1990年代末、内戦下のアルジェリアで性差による迫害や弾圧を受け、抑圧的な生活の中で自由と夢、未来のため、社会と対峙する少女たちの苦悩と決意を描く『パピチャ 未来へのランウェイ』が現在日本でも公開されている。

本作で鮮烈な長編デビューを飾ったムニア・メドゥール監督の実体験に基づいたこの物語は、アルジェリアで「暗黒の10年(La décennie noire)」と呼ばれた時代に、度重なる喪失や絶望を経て、残酷な現実に向き合いながら、夢を実現するために立ち上がる主人公の少女たちの勇姿を讃えている。そして、当時そこで同じように10代を過ごした監督自身の思いが、彼女たちに投影される。全編アルジェリアで撮影が行われ、国内でのプレミア上映が予定されていながら、当局から突如上映の中止が発表され、現在も公開が見送られている。その一方で、カンヌ国際映画祭やアカデミー賞で公開されると、大きな話題を呼び、主演のリナ・クードリはフランスのアカデミー賞にあたるセザール賞有望若手女優賞を受賞するなど、国際的な評価が高まっている。

今回は作品への評価から、アルジェリアの社会における本作の公開とその意義について紹介したい。

ムニア・メドゥール監督について

1978年、ロシア・モスクワに生まれ、アルジェリアで育つ。
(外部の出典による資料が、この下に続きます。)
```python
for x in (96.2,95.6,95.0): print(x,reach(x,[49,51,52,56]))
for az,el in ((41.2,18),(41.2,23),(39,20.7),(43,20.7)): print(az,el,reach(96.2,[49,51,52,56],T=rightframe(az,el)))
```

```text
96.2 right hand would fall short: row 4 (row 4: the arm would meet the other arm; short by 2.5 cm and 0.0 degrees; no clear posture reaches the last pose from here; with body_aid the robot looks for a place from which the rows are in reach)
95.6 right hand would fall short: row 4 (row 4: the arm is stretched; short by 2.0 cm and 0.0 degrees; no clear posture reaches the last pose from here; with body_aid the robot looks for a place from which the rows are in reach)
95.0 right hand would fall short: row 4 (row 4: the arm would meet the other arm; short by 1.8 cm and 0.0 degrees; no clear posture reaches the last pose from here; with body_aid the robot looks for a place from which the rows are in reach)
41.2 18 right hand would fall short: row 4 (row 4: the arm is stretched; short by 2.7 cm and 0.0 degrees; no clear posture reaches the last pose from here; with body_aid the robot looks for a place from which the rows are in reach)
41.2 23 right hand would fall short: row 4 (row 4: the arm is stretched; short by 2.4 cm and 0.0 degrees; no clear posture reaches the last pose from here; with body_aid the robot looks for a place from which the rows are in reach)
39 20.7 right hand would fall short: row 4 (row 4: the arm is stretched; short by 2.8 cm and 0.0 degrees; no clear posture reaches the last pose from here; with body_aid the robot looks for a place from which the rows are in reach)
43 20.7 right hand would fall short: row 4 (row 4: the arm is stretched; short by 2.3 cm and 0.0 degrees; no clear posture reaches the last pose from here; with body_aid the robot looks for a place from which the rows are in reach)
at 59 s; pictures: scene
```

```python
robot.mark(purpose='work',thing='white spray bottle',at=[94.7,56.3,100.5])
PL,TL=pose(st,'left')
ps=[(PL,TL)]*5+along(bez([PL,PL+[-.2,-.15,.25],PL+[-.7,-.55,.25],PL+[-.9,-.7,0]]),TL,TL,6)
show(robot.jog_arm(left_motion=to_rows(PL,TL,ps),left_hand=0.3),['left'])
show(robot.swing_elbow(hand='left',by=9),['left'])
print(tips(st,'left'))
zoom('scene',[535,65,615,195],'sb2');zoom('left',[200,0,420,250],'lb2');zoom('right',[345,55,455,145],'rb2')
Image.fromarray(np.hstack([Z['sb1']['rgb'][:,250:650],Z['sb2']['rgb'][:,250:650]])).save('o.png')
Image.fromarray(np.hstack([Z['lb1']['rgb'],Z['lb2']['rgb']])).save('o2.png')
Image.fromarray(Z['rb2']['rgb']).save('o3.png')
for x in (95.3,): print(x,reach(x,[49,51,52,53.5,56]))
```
内戦時に家族とフランスへ移住し、大学ではジャーナリズム、ドキュメンタリー映画の制作を専攻。本作がカンヌでのコンペティションで初公開され、サテライト賞のヒューマニタリアン・アワード、2つのセザール賞(新人監督賞・有望若手女優賞)を獲得した。以下は、彼女のアカデミーゴールドフェローシップアワード受賞に際し、フランスの映画プロモーション組織であるユニフランスとAMPASが共同で開催した、フランスの映画業界における女性の功績を祝うイベントでのスピーチの抜粋。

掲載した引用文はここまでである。